Above the black and gray cement, cherry blossoms were beginning to bloom. I knew that somewhere people were frantically preparing for the festival activities that would occur later in the month. Cherry blossom art galleries, Japanese exhibits, paddle boat rides on the Potomac, and various child friendly activities were in the process of formulation. If only I could get into a meeting to find where Mr. Mason White would be presenting… Most likely an art exhibit, I presumed, since his name wasn't Japanese and was well known for his art. I decided to save active inquiry for after I had some facts and turned my train of thought to other money making stations. As if on cue, my Motorolla Razr began cranking out the ringer specific to my publisher.
"Jerry, how are you?"
"Depends on how close you are to being finished."

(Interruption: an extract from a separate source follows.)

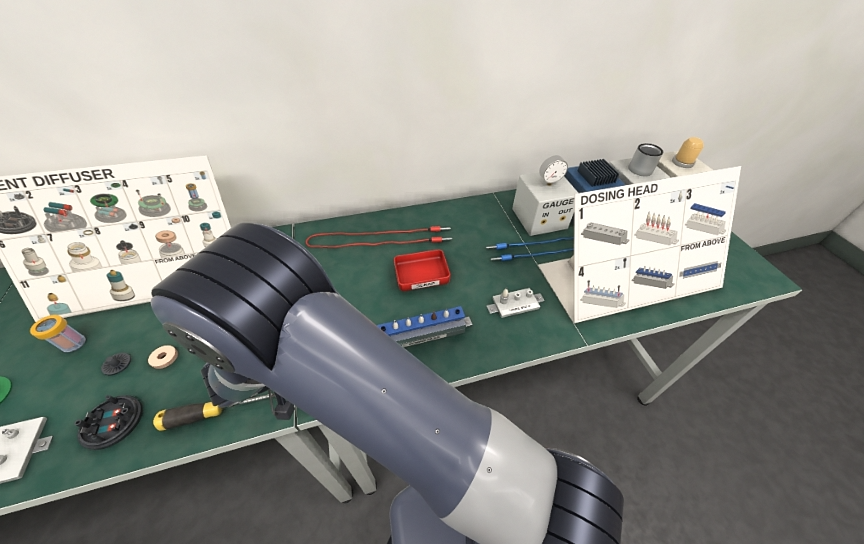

I sighed away from the speaker. The latest book in my suspense series was due to the press in less than a month. It still had to go through the editing and final business stages before it was anywhere near ready, and I still had several chapters left to go. A new plot twist had appeared out of no where, leading me to an additional hundred pages or some before I was ready to wrap up.
"Jerry, you may want to push the printing date back a few weeks. I've just hit a major plot twist. I promise you this one will be juicier, more enthralling than ever, but I need more time. I've been editing as I go…"
"You're one of the best for good first drafts, but we need it ASAP. We've got so many advance copies lined up- the press is having a field day want an interview from the infamous Nicholi Eans! Until we get that book out-"
"I understand. I'll do the best I can."
"Your contract clearly states-"
"I've also done much more than the contract demanded. I've published two books for each one required of me. I've taken on a public job recently to give me new experiences and I can assure you that though this book is past due, it will provide us both with more money than you can hope for."
Jerry grunted. He hadn't changed one bit since I'd met him when I was in the tenth grade. Anonymously, I'd submitted work to a publishing company under the pseudonym Nicholi Eans. Through sheer miracle, Jerry, a head agent in a major publishing company, had found my work and published it. I made millions off of one book, and since then have produced five more. I'm working on the sixth.
"I guess I'll wait. Who could say no to Nicholi Eans, the most famous author since J.K. Rowling?"
I smiled. Secret fame made me feel good.
After a few more jests and general conversation, Jerry was off to his world of shuffling money and papers, and I was climbing the steps to my apartment complex, ready to resume sabotage of someone who would eventually have a profound impact on my life.